Math 583GB
Combinatorial Optimization

Rekha Thomas

Spring 2003, Monday/Wednesday 2:30-3:50

Combinatorial optimization is an active branch of mathematics that focusses on solving discrete optimization problems using techniques from combinatorics, linear programming, and polyhedral theory. This course will provide an overview of this subject area. Topics to be covered are:
  1. Basic polyhedral theory
  2. Linear Programming: revised simplex method, LP duality, sensitivity
  3. Complexity Theory: P vs.
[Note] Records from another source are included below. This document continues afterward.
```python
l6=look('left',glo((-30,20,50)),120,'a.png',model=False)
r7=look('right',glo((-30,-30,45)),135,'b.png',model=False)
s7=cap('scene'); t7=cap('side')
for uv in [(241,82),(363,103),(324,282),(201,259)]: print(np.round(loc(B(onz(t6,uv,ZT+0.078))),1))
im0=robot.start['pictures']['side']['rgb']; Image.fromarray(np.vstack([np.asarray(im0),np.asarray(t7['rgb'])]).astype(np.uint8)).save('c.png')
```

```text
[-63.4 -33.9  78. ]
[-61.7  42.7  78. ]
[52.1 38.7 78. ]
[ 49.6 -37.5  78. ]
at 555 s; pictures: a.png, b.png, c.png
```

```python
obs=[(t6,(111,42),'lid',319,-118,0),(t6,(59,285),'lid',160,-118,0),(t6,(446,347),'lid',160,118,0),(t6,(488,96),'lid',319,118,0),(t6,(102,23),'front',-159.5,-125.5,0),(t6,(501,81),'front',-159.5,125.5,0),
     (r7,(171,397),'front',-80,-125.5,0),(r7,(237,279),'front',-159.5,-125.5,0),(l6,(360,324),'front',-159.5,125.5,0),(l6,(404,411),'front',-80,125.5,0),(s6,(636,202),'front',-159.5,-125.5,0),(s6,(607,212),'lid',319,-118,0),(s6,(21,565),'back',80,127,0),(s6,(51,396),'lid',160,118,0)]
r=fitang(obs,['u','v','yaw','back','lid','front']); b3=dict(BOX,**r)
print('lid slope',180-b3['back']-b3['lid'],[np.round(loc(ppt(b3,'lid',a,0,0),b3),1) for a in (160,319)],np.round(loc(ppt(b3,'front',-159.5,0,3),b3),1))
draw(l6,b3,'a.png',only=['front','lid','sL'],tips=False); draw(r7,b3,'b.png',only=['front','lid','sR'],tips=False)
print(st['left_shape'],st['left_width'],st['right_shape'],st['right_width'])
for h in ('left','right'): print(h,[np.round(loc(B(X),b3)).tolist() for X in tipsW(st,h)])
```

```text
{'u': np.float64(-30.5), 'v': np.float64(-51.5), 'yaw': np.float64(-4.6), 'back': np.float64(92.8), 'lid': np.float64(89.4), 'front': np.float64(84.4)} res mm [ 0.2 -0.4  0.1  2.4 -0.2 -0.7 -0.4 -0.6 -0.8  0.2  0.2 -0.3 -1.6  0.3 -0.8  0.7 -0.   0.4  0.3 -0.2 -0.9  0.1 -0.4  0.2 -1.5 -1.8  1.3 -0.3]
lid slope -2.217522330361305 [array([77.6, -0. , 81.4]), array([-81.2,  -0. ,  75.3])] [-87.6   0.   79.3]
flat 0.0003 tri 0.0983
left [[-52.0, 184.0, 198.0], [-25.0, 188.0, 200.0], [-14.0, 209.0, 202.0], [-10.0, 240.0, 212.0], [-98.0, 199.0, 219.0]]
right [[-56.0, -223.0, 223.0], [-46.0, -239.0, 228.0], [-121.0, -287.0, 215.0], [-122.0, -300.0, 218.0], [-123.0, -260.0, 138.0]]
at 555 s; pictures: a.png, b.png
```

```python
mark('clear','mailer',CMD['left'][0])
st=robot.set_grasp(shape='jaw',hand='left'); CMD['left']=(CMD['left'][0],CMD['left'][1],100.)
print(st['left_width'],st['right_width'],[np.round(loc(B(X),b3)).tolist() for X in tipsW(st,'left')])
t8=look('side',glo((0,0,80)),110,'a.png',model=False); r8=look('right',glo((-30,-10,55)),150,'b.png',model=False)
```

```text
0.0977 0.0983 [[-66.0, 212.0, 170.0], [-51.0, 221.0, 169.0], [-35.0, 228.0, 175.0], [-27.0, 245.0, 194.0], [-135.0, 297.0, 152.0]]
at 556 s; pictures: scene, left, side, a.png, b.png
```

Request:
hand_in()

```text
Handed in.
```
NP
  4. Integer Programming: Gomory's Cutting planes, Branch & Bound (Cut), Total unimodularity (transportation polytope)
  5. Min Cost Network Flow, Max Flow/Min Cut
  6. Travelling Salesman Problem (TSP): graph based heuristics (2-OPT, 4-OPT, Lin-Kernighan, local search), polyhedral combinatorics (facets, valid inequalities), Lagrangian relaxation
  7. MaxCut: SDP relaxation (approximation algorithm), LP relaxation (approximation algorithm)
  8. Matroid intersection: greedy algorithm, 2 matroid intersection (max weighted spanning tree)
  9. Topic du jour
Required book: Combinatorial Optimization, B. Korte and J. Vygen, Springer-Verlag, Berlin 2000. ISBN 3-540-67226-5

Other Recommended References:

  1. W.J. Cook, W.H. Cunningham, W.R. Pulleyblank, and A. Schrijver, Combinatorial Optimization, Wiley & Sons, 1998.
  2. G.L. Nemhauser and L.A. Wolsey, Integer and Combinatorial Optimization, Wiley & Sons, 1988.
  3. L.A. Wolsey, Integer Programming, Wiley & Sons, 1998.